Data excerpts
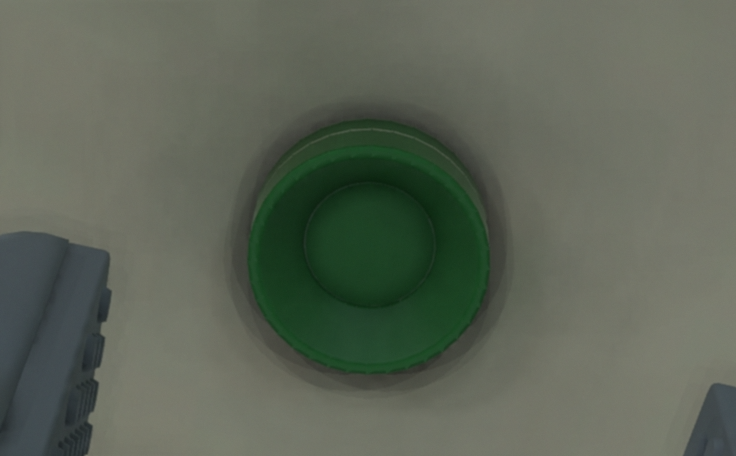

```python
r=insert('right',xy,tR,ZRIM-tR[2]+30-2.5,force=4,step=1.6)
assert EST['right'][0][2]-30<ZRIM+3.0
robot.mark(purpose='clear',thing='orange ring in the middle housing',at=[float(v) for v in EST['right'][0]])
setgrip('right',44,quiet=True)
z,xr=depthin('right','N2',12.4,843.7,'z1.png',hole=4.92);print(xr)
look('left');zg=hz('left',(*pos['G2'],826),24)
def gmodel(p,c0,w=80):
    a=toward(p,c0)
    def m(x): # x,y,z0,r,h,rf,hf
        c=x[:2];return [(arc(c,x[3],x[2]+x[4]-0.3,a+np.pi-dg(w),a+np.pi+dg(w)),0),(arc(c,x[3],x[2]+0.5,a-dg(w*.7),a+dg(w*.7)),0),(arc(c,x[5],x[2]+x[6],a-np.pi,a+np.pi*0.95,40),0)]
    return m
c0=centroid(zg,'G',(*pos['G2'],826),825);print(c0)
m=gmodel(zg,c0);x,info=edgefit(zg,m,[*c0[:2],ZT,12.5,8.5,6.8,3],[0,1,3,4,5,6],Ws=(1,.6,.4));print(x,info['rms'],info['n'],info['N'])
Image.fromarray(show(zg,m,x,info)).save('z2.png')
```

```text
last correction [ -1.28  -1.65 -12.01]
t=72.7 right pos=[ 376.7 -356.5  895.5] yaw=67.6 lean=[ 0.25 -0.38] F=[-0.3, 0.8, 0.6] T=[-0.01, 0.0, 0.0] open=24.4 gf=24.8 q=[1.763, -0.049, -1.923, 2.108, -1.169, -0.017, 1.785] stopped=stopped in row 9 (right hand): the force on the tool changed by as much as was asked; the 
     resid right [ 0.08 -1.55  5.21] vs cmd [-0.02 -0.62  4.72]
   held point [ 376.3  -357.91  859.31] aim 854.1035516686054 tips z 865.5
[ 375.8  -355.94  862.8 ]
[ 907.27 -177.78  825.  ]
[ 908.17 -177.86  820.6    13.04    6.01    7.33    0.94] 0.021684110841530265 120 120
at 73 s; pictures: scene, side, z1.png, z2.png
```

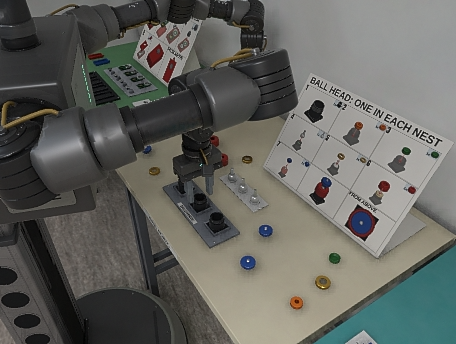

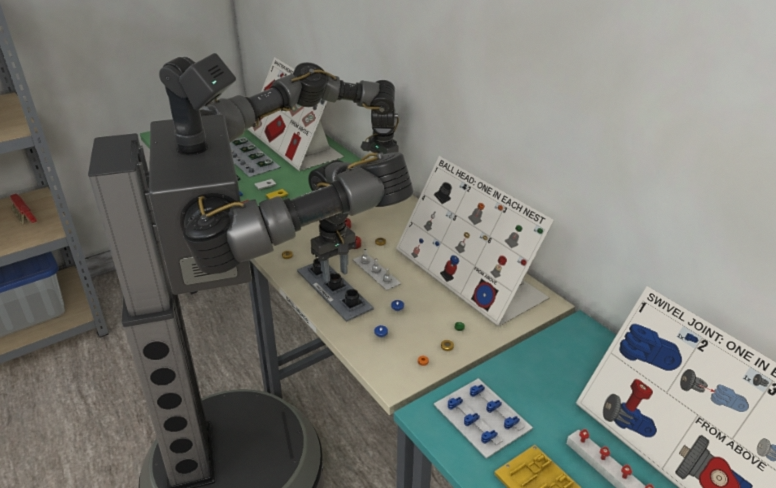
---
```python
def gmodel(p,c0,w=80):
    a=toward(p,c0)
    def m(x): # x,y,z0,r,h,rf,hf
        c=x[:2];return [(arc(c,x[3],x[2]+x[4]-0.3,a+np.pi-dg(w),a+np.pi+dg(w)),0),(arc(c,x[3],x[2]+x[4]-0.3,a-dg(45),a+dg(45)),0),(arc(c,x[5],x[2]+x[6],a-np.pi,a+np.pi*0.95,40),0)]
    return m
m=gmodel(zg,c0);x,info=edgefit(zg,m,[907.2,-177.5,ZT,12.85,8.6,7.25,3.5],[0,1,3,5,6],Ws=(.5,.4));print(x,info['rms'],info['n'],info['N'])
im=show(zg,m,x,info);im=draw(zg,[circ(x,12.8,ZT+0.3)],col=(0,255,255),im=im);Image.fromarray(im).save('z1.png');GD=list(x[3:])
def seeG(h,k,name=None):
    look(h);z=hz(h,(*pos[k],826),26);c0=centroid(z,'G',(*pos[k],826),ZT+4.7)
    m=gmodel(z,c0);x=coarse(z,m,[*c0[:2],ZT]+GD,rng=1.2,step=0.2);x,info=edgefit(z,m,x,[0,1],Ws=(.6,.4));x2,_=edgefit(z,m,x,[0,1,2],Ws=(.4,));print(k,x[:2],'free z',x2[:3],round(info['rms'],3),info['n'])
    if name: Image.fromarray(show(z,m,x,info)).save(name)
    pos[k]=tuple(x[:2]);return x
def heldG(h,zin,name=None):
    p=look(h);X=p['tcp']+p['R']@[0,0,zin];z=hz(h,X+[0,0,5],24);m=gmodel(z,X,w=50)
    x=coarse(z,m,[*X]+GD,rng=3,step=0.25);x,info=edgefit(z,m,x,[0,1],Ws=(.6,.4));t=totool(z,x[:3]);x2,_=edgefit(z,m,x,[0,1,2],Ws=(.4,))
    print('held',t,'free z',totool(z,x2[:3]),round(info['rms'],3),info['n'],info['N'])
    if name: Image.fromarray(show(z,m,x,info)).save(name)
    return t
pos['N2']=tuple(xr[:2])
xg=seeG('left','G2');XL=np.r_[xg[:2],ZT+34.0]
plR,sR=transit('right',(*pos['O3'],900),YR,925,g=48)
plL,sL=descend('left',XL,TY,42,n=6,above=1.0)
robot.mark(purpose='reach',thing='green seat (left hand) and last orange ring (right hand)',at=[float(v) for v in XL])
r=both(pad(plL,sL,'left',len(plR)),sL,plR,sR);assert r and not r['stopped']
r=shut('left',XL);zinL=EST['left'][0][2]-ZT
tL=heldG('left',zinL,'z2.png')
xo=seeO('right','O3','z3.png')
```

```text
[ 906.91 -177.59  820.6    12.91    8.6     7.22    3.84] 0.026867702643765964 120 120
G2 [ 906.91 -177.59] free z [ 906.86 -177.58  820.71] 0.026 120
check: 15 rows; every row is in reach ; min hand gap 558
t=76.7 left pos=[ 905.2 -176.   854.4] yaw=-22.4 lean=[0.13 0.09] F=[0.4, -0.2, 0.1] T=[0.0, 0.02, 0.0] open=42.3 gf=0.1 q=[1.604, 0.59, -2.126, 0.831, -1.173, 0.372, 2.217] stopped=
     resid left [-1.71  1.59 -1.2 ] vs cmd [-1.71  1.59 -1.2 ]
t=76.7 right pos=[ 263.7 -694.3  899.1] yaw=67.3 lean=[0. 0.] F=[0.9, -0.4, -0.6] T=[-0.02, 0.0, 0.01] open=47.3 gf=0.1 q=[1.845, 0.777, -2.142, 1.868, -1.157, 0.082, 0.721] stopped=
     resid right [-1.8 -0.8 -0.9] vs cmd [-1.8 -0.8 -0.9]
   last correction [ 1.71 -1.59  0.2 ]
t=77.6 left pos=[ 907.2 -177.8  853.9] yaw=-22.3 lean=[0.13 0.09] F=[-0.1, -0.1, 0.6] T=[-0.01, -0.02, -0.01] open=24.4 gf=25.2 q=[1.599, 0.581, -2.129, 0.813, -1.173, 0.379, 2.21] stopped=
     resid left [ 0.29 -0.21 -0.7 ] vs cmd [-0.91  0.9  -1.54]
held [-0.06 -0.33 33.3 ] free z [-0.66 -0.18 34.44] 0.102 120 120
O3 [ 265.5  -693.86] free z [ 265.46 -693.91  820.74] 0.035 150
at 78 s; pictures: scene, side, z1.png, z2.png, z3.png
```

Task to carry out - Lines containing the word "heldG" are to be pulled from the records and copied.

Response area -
def heldG(h,zin,name=None):
tL=heldG('left',zinL,'z2.png')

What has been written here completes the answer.